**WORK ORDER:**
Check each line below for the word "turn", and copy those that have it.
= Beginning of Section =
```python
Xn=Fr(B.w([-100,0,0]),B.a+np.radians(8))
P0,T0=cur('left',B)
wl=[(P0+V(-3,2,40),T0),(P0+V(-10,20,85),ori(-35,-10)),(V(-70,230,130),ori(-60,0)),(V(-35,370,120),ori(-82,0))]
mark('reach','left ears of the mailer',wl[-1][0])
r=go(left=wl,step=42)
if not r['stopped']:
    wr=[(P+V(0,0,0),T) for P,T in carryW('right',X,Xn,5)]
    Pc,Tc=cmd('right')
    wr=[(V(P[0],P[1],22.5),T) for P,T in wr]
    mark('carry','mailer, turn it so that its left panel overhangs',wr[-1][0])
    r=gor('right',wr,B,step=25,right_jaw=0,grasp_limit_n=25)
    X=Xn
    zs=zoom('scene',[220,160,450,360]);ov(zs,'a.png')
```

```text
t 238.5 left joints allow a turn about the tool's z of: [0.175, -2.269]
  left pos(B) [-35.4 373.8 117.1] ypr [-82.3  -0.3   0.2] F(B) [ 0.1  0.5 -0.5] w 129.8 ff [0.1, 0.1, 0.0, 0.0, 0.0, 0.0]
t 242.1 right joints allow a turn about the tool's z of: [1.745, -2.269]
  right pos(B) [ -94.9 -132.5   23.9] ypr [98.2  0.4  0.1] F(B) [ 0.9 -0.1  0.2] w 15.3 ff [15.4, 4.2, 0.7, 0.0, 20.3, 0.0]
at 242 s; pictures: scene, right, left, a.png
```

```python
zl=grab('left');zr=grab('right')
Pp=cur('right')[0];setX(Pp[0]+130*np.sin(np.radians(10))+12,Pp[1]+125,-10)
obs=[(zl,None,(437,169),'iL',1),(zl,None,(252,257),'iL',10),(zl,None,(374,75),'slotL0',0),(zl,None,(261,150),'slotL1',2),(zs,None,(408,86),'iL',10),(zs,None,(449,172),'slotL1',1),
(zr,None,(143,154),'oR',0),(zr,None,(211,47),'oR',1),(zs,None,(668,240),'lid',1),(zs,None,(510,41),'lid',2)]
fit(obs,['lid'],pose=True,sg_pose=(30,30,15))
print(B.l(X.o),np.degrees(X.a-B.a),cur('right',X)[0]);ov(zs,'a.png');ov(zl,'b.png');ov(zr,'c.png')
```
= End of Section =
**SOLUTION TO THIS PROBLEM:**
    mark('carry','mailer, turn it so that its left panel overhangs',wr[-1][0])
t 238.5 left joints allow a turn about the tool's z of: [0.175, -2.269]
t 242.1 right joints allow a turn about the tool's z of: [1.745, -2.269]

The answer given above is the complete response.